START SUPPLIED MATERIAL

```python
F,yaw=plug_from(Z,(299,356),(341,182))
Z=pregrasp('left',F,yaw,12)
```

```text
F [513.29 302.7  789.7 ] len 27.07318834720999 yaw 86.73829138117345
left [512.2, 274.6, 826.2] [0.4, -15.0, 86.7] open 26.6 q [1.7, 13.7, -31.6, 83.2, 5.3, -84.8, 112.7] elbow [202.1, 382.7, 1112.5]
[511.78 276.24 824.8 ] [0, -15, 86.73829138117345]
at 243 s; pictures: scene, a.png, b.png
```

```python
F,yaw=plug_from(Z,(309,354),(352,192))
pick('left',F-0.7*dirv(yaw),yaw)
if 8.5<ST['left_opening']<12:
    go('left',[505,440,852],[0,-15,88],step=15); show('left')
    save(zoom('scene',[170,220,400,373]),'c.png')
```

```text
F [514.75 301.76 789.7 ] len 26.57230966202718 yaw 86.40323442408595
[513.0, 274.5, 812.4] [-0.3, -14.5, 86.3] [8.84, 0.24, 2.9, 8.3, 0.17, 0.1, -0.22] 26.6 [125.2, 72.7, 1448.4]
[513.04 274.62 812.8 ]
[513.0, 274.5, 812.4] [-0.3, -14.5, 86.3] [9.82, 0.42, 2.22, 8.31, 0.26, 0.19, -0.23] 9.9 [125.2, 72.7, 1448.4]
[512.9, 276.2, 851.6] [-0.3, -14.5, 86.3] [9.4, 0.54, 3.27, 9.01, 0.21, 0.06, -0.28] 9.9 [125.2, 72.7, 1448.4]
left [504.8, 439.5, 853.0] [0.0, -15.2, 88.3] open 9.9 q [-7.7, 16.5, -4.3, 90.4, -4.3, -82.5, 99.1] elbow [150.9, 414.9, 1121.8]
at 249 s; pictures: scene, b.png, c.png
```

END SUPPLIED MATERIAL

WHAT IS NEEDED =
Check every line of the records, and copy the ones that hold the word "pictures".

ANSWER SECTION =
at 243 s; pictures: scene, a.png, b.png
at 249 s; pictures: scene, b.png, c.png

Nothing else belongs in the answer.